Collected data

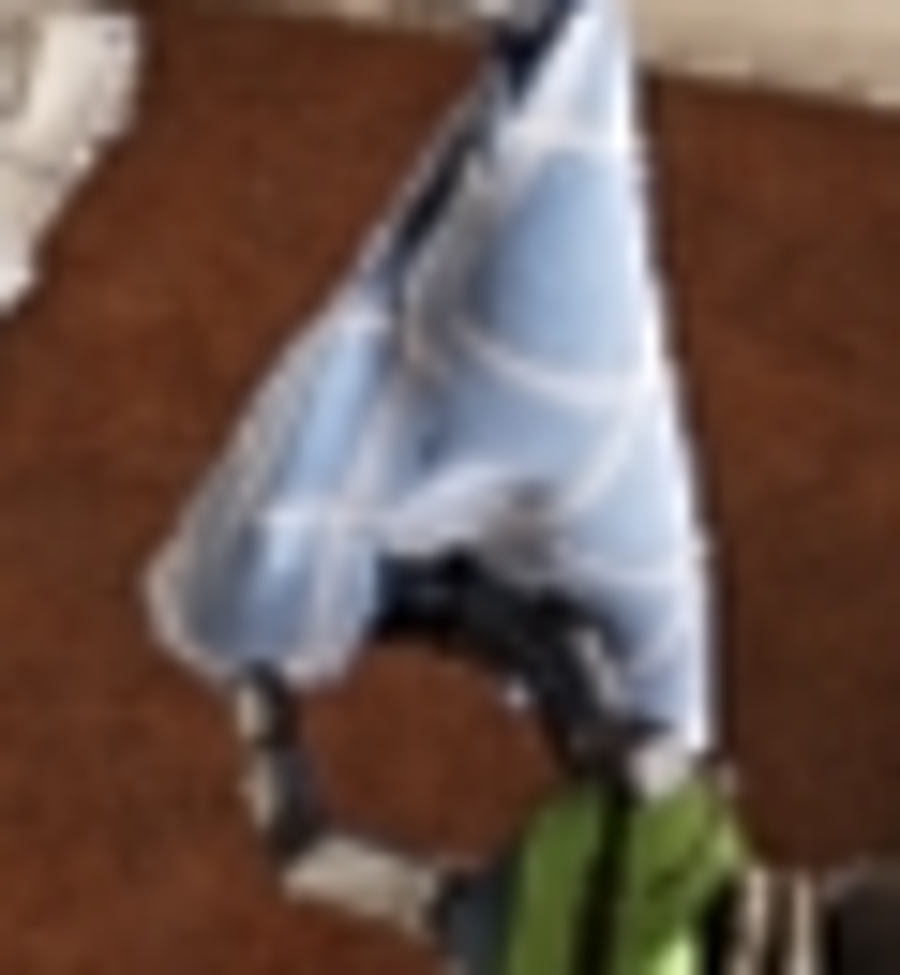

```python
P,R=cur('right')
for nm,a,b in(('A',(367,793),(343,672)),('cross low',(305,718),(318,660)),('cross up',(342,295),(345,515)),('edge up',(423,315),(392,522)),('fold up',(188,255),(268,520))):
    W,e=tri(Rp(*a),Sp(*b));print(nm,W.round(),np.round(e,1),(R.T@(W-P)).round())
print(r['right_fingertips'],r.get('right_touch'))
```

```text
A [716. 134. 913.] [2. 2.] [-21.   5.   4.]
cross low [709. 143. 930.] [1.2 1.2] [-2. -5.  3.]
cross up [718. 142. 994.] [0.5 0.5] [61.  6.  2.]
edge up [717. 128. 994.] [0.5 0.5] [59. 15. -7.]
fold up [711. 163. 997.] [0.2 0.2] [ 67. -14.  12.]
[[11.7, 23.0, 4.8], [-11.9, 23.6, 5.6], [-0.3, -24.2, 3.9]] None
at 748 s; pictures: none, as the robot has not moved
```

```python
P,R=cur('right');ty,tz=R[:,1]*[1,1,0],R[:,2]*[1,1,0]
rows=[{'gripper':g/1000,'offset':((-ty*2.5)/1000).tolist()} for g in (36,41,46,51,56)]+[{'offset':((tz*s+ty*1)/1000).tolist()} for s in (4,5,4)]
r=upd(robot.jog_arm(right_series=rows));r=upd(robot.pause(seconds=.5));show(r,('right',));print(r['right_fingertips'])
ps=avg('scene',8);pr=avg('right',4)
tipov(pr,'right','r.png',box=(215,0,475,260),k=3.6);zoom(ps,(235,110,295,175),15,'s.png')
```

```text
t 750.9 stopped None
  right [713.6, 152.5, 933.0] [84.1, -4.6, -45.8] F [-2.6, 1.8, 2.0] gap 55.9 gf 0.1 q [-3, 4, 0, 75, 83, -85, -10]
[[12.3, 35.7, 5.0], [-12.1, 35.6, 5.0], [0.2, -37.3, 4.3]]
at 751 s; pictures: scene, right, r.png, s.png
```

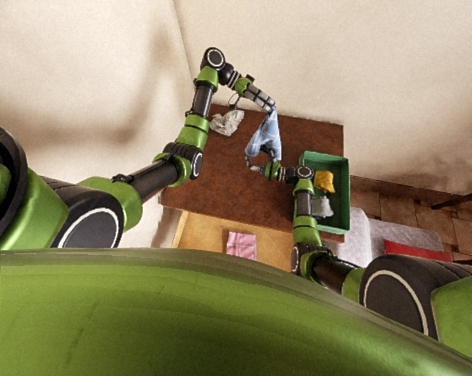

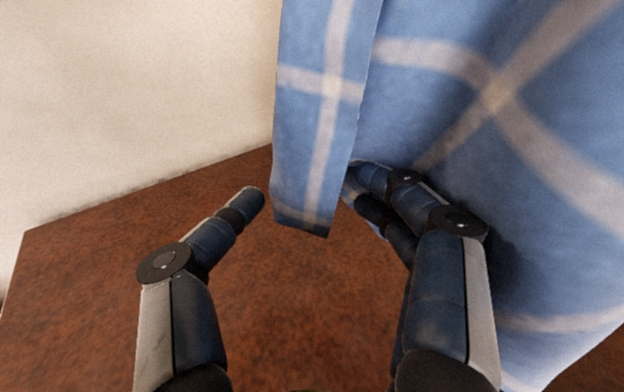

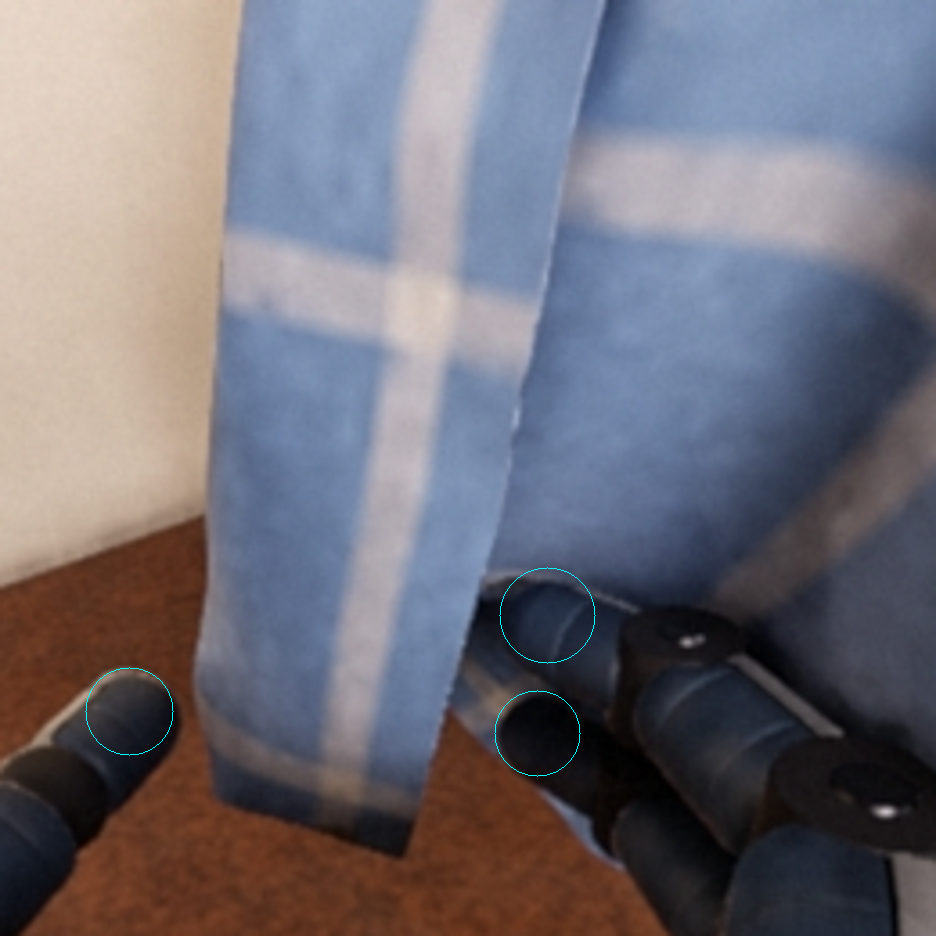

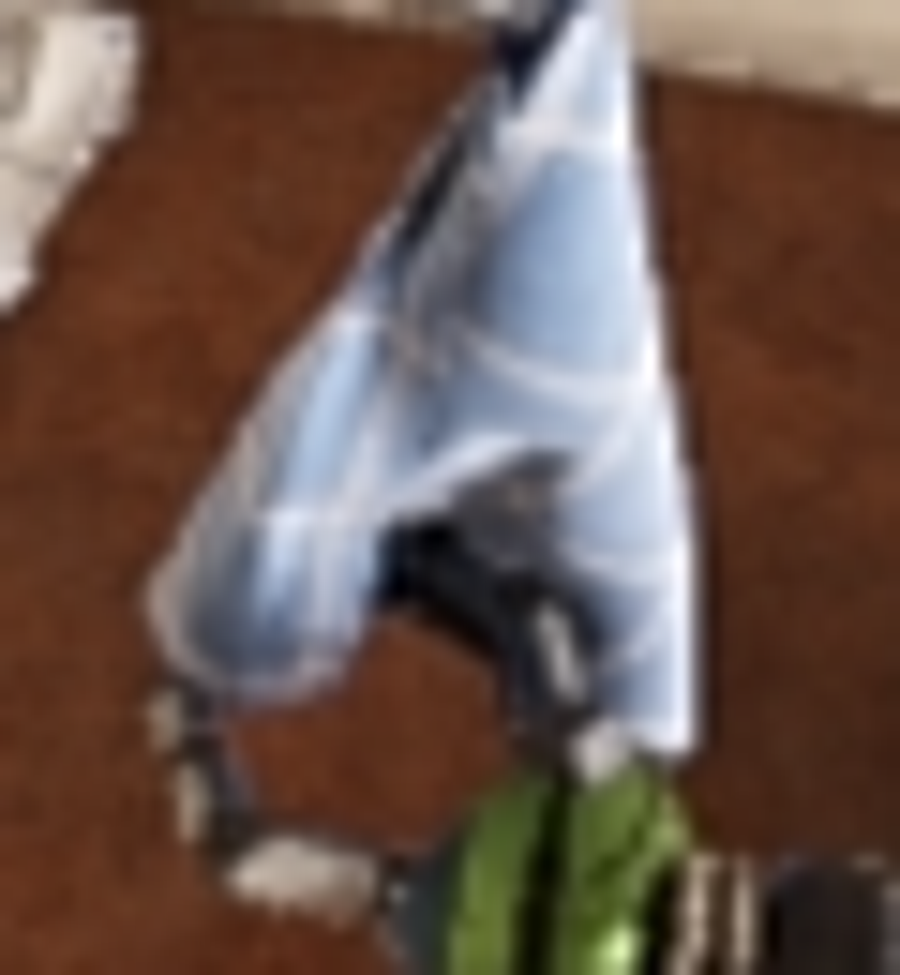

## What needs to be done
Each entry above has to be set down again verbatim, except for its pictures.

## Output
```python
P,R=cur('right')
for nm,a,b in(('A',(367,793),(343,672)),('cross low',(305,718),(318,660)),('cross up',(342,295),(345,515)),('edge up',(423,315),(392,522)),('fold up',(188,255),(268,520))):
    W,e=tri(Rp(*a),Sp(*b));print(nm,W.round(),np.round(e,1),(R.T@(W-P)).round())
print(r['right_fingertips'],r.get('right_touch'))
```

```text
A [716. 134. 913.] [2. 2.] [-21.   5.   4.]
cross low [709. 143. 930.] [1.2 1.2] [-2. -5.  3.]
cross up [718. 142. 994.] [0.5 0.5] [61.  6.  2.]
edge up [717. 128. 994.] [0.5 0.5] [59. 15. -7.]
fold up [711. 163. 997.] [0.2 0.2] [ 67. -14.  12.]
[[11.7, 23.0, 4.8], [-11.9, 23.6, 5.6], [-0.3, -24.2, 3.9]] None
at 748 s; pictures: none, as the robot has not moved
```

```python
P,R=cur('right');ty,tz=R[:,1]*[1,1,0],R[:,2]*[1,1,0]
rows=[{'gripper':g/1000,'offset':((-ty*2.5)/1000).tolist()} for g in (36,41,46,51,56)]+[{'offset':((tz*s+ty*1)/1000).tolist()} for s in (4,5,4)]
r=upd(robot.jog_arm(right_series=rows));r=upd(robot.pause(seconds=.5));show(r,('right',));print(r['right_fingertips'])
ps=avg('scene',8);pr=avg('right',4)
tipov(pr,'right','r.png',box=(215,0,475,260),k=3.6);zoom(ps,(235,110,295,175),15,'s.png')
```

```text
t 750.9 stopped None
  right [713.6, 152.5, 933.0] [84.1, -4.6, -45.8] F [-2.6, 1.8, 2.0] gap 55.9 gf 0.1 q [-3, 4, 0, 75, 83, -85, -10]
[[12.3, 35.7, 5.0], [-12.1, 35.6, 5.0], [0.2, -37.3, 4.3]]
at 751 s; pictures: scene, right, r.png, s.png
```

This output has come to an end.